한빛사 논문
Abstract
Inkyung Jung1,4, Seung-Kyoon Kim2,4, Mirang Kim3,4, Yong-Mahn Han2, Yong Sung Kim3, Dongsup Kim1, *, and Daeyoup Lee2, *
1Department of Bio and Brain Engineering, Korea Advanced Institute of Science and Technology, 291 Daehak-ro, Yuseong-gu, Daejeon 305-701, Korea
2 Department of Biological Sciences, Korea Advanced Institute of Science and Technology, 291 Daehak-ro, Yuseong-gu, Daejeon 305-701, Korea
3 Medical Genomics Research Center, Korea Research Institute of Bioscience and Biotechnology, Daejeon, South Korea
4 These authors contributed equally to this work.

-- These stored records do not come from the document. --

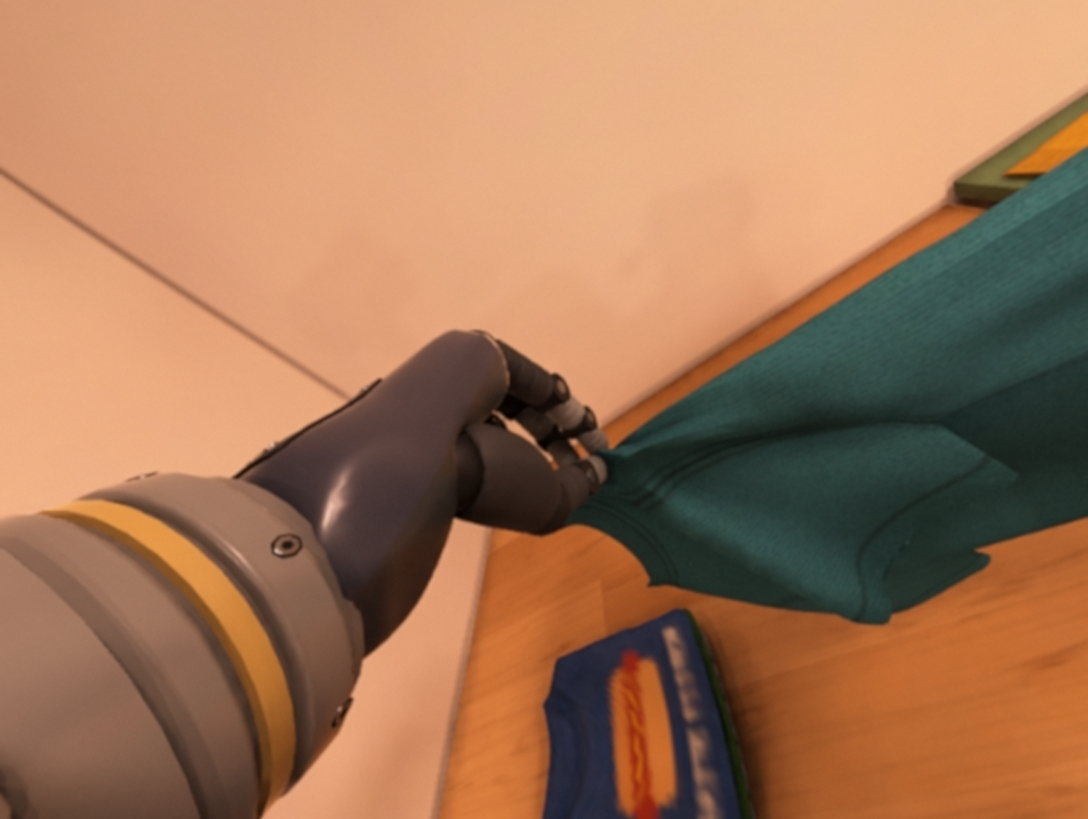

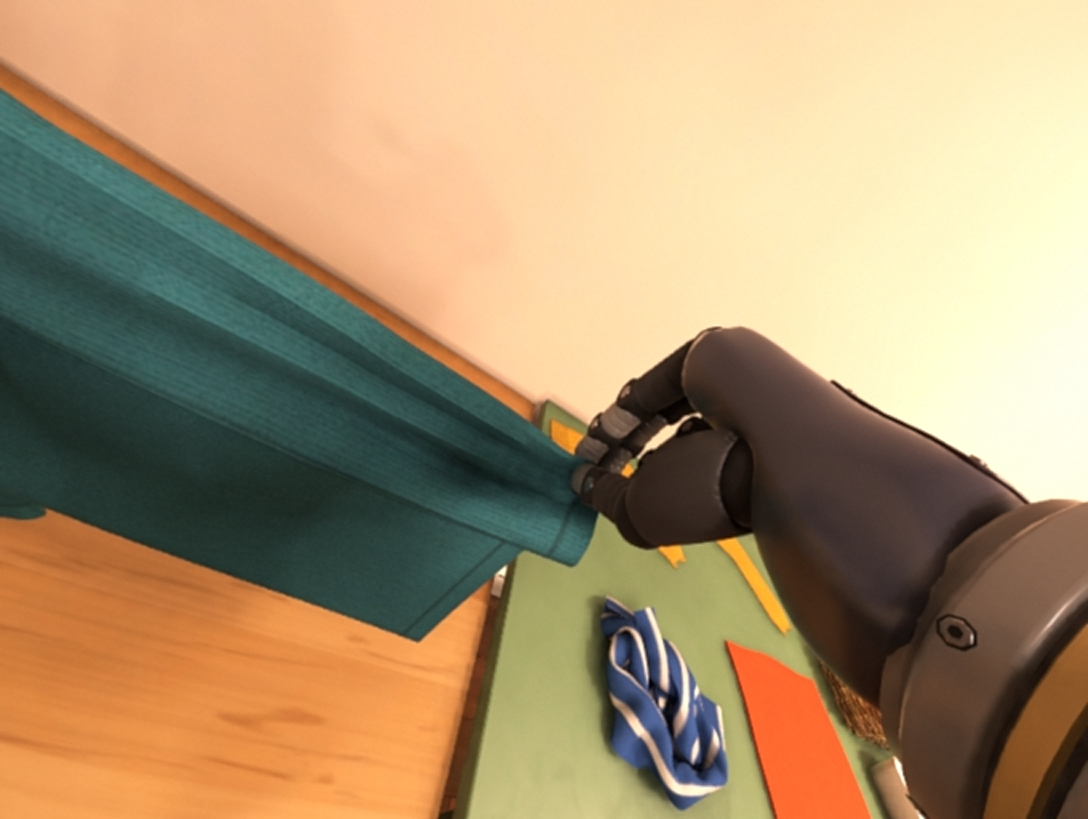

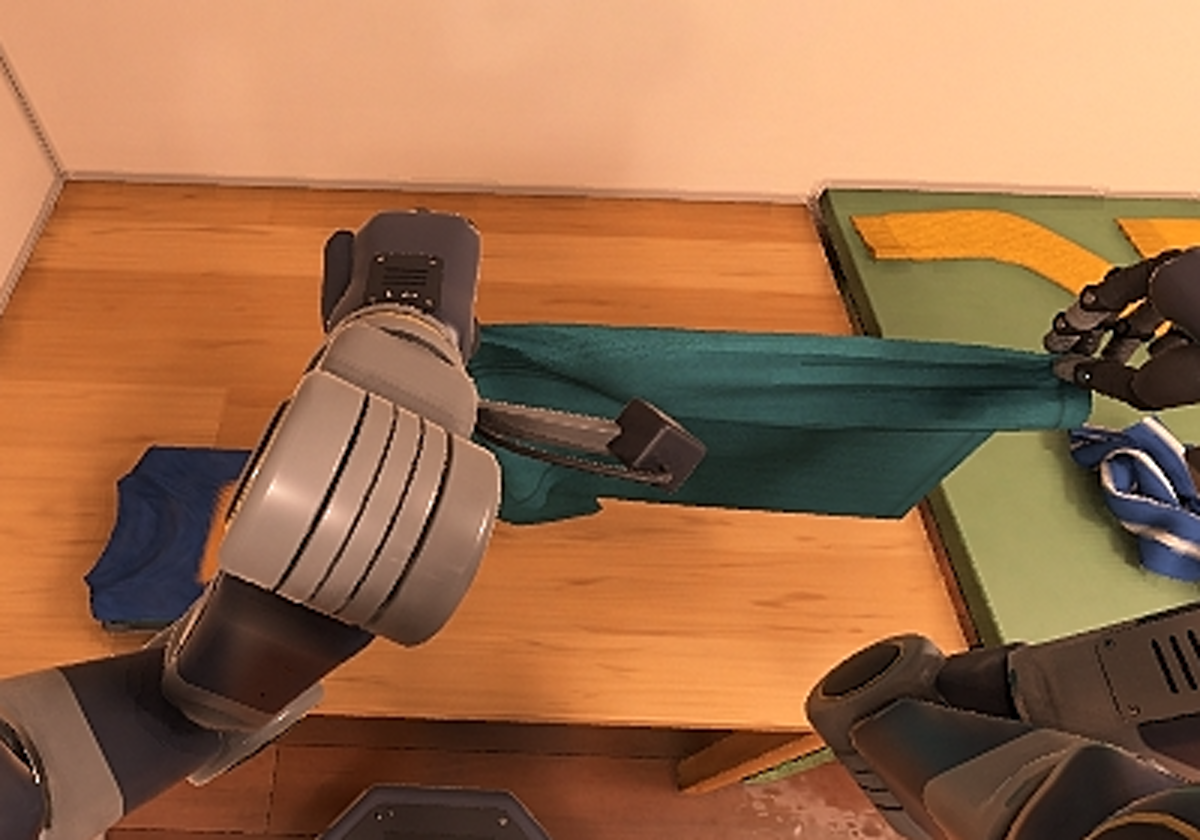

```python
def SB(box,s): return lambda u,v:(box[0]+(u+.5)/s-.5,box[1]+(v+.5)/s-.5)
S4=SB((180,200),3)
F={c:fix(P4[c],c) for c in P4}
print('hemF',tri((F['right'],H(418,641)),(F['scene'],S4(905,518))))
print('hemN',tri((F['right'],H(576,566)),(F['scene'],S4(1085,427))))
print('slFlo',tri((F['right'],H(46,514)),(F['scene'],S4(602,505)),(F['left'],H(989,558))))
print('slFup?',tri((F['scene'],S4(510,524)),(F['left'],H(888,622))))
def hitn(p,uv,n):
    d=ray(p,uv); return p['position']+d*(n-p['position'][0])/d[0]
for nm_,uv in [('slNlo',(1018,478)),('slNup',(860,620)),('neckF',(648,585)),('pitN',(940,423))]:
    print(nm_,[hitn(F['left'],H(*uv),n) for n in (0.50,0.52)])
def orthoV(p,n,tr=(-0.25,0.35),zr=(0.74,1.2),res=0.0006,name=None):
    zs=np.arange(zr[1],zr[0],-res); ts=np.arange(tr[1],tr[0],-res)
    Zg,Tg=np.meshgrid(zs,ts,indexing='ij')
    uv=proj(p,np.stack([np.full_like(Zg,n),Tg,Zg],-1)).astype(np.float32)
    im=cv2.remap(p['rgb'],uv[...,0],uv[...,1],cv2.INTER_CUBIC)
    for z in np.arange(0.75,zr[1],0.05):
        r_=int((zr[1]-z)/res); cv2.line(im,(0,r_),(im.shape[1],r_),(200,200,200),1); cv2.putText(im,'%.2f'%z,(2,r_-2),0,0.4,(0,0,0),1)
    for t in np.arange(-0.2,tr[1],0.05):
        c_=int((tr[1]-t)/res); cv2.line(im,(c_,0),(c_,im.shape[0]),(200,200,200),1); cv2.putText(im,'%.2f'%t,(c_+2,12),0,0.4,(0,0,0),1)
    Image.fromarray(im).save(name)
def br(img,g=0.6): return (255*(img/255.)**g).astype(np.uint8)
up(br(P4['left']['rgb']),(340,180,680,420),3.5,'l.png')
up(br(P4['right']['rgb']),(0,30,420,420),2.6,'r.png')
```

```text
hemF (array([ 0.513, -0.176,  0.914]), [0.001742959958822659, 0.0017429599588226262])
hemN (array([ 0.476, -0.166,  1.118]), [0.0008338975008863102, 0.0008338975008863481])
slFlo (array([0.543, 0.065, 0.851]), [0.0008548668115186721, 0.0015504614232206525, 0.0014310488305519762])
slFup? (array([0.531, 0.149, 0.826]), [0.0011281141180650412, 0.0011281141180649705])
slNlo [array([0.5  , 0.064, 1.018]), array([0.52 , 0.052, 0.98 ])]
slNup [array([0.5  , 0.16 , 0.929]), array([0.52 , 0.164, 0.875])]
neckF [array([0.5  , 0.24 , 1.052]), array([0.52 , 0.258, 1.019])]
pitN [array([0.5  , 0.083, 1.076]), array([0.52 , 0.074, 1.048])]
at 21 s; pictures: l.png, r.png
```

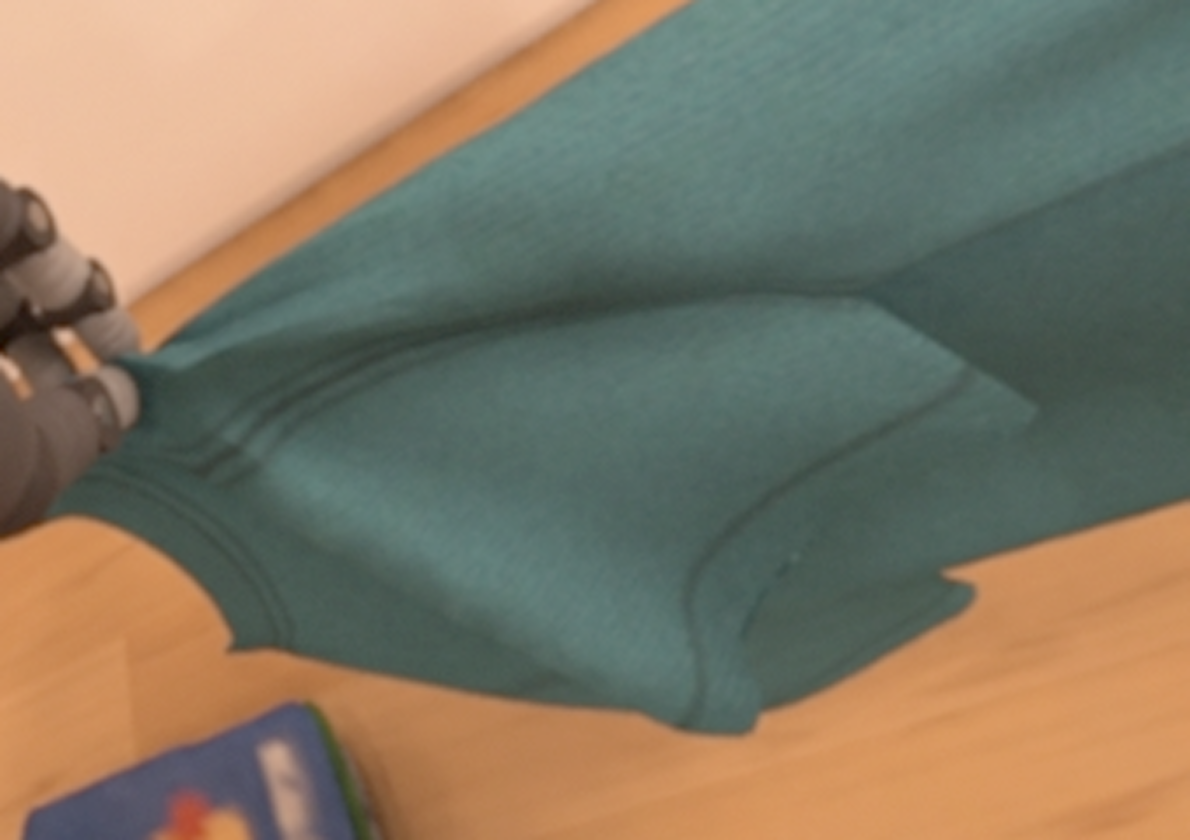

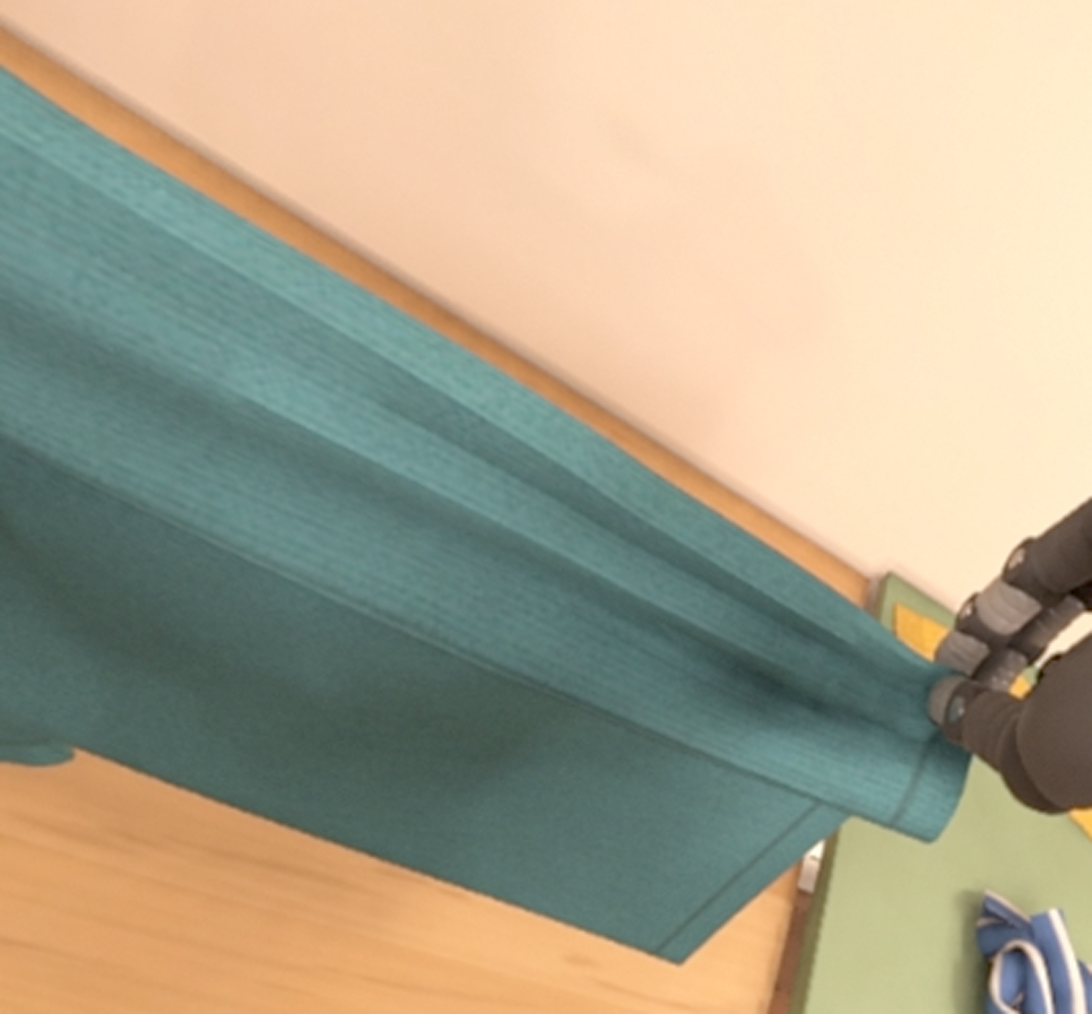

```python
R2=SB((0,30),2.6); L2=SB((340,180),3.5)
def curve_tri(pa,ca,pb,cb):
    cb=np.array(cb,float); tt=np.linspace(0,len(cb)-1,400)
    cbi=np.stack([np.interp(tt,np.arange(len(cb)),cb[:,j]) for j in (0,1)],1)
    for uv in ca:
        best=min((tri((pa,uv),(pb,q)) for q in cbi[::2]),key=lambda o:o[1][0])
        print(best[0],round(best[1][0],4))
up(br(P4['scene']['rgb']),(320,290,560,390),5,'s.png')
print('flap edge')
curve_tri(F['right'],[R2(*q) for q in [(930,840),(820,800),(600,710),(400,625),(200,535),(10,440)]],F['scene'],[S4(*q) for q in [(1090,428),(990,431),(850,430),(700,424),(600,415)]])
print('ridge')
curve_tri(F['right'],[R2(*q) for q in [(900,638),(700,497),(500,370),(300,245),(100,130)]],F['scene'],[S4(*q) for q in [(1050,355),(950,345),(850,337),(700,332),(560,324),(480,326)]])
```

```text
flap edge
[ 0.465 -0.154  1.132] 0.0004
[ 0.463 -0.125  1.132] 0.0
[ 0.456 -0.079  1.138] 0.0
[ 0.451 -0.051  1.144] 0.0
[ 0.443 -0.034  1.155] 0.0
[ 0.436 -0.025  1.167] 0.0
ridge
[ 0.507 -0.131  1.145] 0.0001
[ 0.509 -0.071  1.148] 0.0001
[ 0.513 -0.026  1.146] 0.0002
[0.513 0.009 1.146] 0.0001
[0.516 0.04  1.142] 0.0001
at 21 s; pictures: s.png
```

* Corresponding authors : Dongsup Kim, Daeyoup Lee
Abstract
H2B monoubiquitylation (H2Bub1), which is required for multiple methylations of both H3K4 and H3K79, has been implicated in gene expression in numerous organisms ranging from yeast to human. However, the molecular crosstalk between H2Bub1 and other modifications, especially the methylations of H3K4 and H3K79, remains unclear in vertebrates. To better understand the functional role of H2Bub1, we measured genome-wide histone modification patterns in human cells. Our results suggest that H2Bub1 has dual roles, one that is H3 methylation- dependent, and another that is H3 methylation-independent. First, H2Bub1 is a 5'-enriched active transcription mark and co-occupies with H3K79 methylations in actively transcribed regions. Second, this study shows for the first time that H2Bub1 plays a histone H3 methylations-independent role in chromatin architecture. Furthermore, the results of this work indicate that H2Bub1 is largely positioned at the exon-intron boundaries of highly expressed exons, and it demonstrates increased occupancy in skipped exons compared to flanking exons in the human and mouse genomes. Our findings collectively suggest that a potentiating mechanism links H2Bub1 to both H3K79 methylations in actively transcribed regions and the exon-intron structure of highly expressed exons via the regulation of nucleosome dynamics during transcription elongation.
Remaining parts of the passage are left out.